"Oh, goodness!" some one whispered in Crosby's ear.

"But he ain't armed," argued Higgins. "If he'd had a gun don't you s'pose he'd shot that dog an' got away long before he did?"

"That shows how much you know about these crooks, Higgins," said the other loftily. "He had a mighty good reason for not shooting the dog."

"What was the reason?"

"I don't know jest what it was, but any darned fool ought to see that he had a reason. Else why didn't he shoot? Course he had a reason. But the funny part of the whole thing is what has become of the woman."

"What woman?"

"That widder," responded the other, and Crosby felt her arm harden. "I never thought much o' that woman.
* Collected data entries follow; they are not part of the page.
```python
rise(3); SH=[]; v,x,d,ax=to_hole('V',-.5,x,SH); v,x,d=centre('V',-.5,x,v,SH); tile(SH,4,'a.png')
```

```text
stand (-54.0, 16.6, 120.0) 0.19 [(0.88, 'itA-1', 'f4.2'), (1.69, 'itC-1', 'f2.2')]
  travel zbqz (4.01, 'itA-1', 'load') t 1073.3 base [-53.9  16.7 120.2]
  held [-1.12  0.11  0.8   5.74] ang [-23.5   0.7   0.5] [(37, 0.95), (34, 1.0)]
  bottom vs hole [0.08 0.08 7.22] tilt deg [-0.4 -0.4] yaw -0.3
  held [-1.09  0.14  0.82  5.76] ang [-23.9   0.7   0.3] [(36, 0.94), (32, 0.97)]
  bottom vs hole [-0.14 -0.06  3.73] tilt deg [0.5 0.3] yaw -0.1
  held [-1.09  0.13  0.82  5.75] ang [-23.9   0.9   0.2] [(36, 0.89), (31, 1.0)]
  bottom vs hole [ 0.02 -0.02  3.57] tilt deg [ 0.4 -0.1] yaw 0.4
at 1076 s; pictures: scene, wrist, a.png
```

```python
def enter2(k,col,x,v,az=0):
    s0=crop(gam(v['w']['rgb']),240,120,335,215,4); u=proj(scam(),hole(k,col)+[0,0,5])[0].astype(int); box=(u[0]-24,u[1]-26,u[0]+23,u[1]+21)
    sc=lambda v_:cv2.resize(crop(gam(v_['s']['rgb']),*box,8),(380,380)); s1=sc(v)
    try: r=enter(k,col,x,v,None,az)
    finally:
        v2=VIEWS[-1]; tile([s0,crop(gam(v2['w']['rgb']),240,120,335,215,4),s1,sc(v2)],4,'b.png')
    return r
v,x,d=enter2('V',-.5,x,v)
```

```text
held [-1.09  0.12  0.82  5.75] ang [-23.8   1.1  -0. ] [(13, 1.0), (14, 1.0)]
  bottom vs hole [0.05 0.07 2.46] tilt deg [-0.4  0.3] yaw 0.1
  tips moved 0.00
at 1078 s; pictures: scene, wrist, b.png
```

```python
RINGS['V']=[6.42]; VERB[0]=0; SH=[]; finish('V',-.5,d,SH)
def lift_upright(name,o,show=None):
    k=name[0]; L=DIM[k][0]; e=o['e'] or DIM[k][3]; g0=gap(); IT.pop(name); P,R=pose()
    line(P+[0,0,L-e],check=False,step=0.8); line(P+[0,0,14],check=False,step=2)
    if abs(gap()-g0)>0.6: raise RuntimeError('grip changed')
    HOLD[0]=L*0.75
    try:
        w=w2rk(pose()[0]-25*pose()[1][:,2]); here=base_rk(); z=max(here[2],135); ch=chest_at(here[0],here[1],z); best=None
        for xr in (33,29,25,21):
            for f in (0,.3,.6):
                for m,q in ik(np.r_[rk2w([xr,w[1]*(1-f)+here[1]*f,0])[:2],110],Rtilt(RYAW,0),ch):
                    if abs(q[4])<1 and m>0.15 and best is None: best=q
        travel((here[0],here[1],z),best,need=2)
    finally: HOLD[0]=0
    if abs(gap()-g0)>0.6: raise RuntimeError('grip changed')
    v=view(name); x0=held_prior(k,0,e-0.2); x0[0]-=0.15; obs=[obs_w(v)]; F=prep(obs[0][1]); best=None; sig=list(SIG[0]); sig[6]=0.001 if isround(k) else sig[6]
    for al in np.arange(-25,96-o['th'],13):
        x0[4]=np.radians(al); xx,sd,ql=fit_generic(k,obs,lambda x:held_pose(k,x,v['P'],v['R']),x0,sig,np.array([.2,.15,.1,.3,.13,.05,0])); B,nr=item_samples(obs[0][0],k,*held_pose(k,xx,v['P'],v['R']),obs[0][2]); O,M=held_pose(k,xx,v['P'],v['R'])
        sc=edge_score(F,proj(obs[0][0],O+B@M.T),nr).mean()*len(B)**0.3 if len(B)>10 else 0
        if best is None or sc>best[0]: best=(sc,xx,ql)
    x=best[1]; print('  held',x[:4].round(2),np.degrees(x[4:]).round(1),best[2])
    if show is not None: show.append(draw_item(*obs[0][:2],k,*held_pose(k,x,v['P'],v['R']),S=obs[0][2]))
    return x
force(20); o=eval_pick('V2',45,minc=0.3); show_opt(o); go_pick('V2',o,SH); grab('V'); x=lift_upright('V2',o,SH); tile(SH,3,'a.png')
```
You'd think she owned the whole town of Dexter to see her paradin' around the streets, showin' off her city clothes, an' all such stuff. They do say she led George Delancy a devil of a life, an' it's no wonder he died."

"The wretch!" came from the rear of the wagon.

"Well, she's up and skipped out with the horse thief. Austin says she tried to protect him, and I guess they had a regular family row over the affair. She's gone an' the man's gone, an' it looks darned suspicious. He was a good-lookin' feller, Austin says, an' she's dead crazy to git another man, I've heard. Dang me, it's jest as I said to Davis: I wouldn't put it above her to take up with this good-lookin' thief an' skip off with him. Her husband's been dead more'n two year, an' she's too darned purty to stay in strict mournin' longer'n she has to—-"

But just then something strong, firm, and resistless grasped his neck from behind, and, even as he opened his mouth to gasp out his surprise and alarm, a vise-like grip shut down on his thigh, and then, he was jerked backward, lifted upward, tossed outward, falling downward. The wagon clattered off in the night, and a tall man and a woman looked over the side of the wagon-bed and waited for the next flash of lightning to show them where the official gossiper had fallen. The long, blinding, flash came, and Crosby saw the man as he picked himself from the ditch at the roadside.